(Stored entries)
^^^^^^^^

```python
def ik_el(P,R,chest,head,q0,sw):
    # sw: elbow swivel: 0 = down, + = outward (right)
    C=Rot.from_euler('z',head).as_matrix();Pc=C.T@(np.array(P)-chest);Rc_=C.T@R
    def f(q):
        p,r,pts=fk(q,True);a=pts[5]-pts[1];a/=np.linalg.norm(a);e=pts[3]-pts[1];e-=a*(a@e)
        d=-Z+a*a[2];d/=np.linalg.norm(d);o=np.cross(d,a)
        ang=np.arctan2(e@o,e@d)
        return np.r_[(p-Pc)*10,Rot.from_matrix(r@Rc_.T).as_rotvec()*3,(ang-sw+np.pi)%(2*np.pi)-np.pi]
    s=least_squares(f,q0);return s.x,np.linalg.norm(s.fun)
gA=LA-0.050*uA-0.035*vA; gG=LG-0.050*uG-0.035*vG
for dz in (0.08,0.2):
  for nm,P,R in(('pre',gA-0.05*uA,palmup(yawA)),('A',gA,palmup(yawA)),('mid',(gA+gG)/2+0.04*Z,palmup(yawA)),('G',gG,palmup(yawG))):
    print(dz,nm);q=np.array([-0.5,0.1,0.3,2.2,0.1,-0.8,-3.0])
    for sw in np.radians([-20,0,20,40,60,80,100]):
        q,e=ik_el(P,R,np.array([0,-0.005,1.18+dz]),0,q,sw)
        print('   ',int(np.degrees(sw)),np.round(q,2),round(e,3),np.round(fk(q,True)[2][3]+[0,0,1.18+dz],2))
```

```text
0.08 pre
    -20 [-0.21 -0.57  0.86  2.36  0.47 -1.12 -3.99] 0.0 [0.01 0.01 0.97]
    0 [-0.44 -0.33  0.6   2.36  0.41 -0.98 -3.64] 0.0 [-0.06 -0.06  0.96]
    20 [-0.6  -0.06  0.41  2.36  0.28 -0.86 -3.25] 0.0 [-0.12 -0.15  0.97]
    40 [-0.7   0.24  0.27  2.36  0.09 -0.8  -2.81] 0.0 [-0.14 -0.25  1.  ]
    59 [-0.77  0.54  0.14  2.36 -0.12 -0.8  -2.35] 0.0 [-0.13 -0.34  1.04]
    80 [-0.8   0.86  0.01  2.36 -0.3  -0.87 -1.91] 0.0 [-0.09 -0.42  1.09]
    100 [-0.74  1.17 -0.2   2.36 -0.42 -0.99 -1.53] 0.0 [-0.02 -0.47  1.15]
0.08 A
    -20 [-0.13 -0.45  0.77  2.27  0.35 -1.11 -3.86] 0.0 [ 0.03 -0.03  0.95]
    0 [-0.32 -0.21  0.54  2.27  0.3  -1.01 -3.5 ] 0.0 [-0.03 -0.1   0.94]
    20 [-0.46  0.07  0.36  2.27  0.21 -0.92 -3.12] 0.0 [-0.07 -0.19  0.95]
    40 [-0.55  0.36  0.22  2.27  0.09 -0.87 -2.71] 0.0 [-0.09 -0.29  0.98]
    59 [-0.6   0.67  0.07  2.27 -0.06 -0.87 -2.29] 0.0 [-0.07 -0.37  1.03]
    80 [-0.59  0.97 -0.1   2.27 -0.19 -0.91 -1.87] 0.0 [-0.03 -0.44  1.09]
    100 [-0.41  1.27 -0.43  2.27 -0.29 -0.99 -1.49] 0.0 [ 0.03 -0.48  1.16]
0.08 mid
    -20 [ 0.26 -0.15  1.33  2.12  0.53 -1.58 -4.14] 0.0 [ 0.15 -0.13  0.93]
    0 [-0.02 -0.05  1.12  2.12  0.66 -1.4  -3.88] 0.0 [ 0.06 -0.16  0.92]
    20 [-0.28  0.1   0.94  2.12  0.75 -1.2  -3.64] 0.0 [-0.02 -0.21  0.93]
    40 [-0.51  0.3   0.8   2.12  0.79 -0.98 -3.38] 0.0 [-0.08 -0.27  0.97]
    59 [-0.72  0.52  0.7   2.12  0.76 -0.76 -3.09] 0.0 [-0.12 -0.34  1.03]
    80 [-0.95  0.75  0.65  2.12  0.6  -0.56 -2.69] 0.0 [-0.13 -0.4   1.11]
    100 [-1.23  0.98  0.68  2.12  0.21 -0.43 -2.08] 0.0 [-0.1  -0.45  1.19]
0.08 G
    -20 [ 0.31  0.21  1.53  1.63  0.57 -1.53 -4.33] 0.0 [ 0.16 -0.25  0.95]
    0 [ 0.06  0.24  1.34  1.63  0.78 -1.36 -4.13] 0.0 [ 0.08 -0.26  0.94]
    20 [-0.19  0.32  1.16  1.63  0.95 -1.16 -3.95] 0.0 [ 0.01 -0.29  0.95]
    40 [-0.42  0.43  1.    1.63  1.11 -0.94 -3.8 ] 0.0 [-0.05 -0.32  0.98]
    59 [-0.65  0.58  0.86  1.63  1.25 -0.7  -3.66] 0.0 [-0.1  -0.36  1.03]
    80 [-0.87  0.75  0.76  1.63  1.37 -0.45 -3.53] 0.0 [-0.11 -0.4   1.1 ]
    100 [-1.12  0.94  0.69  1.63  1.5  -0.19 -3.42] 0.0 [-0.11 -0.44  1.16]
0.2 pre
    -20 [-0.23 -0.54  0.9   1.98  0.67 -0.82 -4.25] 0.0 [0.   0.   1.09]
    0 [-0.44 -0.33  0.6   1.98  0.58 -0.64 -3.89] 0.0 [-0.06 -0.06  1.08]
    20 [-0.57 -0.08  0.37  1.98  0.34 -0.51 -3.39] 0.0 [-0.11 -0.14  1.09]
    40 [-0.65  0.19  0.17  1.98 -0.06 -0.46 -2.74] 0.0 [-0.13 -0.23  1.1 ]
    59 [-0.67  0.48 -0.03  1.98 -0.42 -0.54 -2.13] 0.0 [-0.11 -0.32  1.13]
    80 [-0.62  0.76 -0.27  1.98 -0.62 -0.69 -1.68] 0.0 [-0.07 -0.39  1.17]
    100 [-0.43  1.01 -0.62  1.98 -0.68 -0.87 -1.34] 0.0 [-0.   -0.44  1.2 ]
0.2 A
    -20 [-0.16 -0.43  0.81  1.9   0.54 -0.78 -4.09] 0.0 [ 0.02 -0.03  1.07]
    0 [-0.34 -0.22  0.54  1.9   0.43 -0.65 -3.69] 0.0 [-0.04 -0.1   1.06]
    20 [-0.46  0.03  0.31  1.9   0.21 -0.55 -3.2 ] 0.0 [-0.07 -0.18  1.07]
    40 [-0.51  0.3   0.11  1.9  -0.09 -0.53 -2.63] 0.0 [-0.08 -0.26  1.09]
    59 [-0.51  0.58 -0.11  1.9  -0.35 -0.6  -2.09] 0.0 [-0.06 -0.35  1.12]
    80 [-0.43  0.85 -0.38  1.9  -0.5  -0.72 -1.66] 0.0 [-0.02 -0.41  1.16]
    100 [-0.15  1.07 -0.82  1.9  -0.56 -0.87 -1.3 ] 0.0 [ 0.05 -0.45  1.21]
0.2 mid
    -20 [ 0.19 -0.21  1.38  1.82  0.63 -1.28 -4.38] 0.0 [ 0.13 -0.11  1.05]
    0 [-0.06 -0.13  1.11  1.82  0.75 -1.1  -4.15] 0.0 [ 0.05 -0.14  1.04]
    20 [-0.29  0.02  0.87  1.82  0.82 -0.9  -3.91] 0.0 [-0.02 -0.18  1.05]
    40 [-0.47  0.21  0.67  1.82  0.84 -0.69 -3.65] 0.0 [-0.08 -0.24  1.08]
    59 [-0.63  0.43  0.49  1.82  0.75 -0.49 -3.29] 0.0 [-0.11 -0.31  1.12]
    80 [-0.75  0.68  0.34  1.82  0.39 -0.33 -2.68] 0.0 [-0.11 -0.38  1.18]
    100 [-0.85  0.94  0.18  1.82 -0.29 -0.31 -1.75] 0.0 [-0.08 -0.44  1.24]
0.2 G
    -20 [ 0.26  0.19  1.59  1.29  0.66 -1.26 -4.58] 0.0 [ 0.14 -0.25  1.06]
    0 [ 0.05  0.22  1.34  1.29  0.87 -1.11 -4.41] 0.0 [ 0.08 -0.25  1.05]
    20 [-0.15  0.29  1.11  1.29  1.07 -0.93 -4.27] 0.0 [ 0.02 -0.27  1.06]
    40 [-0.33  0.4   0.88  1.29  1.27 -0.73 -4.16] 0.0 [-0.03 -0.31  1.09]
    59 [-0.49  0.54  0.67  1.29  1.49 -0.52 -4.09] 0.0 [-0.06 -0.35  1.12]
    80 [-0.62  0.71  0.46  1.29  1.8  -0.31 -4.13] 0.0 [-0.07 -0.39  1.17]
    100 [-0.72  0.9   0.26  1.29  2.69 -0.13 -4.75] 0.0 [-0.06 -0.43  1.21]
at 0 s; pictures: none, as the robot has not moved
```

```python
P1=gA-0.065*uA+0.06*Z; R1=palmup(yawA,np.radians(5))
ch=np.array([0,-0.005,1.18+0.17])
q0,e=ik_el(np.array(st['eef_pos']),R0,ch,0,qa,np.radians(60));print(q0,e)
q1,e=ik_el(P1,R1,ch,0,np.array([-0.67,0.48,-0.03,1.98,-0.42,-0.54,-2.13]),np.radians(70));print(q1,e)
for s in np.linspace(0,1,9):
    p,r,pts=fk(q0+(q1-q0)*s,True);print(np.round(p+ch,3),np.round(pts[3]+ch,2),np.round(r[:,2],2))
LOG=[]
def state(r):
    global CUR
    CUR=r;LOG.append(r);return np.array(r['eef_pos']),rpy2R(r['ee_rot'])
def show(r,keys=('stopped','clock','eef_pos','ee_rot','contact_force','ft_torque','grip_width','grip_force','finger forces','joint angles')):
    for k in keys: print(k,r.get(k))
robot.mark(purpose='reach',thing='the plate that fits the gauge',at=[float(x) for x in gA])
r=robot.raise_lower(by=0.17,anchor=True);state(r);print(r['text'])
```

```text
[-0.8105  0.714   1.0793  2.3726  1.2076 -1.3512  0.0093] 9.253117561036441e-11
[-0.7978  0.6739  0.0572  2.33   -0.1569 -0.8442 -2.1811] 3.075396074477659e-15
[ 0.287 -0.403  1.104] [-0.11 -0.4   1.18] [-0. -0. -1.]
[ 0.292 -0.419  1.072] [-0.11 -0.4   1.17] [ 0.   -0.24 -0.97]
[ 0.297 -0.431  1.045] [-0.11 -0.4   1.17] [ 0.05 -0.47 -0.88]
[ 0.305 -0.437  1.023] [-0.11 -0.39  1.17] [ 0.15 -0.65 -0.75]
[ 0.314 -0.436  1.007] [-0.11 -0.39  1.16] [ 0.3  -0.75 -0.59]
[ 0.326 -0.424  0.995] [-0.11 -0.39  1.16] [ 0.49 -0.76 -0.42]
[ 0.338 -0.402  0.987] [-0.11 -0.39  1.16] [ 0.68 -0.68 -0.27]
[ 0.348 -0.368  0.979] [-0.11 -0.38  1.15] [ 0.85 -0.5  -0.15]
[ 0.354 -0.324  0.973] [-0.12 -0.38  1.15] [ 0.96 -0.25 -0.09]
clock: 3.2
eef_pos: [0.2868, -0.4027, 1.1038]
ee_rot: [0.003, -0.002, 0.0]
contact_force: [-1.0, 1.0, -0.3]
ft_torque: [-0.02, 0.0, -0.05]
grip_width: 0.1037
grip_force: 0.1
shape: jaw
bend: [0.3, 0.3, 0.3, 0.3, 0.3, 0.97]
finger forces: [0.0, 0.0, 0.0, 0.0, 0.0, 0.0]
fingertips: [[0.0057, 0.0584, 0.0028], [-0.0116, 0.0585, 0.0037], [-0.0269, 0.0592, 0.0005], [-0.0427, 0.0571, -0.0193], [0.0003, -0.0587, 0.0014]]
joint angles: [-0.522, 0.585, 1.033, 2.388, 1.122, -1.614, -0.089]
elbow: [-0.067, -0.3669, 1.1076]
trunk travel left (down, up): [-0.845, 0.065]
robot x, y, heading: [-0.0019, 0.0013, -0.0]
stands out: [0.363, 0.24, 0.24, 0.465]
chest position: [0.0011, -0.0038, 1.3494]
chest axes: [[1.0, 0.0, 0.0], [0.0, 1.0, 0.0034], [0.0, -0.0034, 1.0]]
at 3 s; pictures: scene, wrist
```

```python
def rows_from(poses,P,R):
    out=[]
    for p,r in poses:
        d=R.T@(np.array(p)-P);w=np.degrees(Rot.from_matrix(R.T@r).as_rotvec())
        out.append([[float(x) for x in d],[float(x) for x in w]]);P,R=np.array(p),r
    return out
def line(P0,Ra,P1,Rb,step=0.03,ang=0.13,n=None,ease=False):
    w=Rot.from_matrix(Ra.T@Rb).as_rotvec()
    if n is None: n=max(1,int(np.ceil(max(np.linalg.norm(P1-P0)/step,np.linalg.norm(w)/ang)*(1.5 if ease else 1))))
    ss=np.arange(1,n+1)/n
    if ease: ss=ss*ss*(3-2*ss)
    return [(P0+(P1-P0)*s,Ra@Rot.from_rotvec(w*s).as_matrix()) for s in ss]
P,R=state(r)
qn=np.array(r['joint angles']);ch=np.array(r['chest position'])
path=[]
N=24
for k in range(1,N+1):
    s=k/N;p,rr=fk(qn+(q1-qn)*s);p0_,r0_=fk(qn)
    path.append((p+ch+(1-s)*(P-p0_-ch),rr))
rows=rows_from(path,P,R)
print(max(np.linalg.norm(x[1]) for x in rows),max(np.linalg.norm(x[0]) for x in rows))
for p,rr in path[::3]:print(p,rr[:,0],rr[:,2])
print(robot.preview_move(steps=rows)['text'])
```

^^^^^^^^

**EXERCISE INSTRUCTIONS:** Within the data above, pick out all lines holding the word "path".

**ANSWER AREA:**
path=[]
    path.append((p+ch+(1-s)*(P-p0_-ch),rr))
rows=rows_from(path,P,R)
for p,rr in path[::3]:print(p,rr[:,0],rr[:,2])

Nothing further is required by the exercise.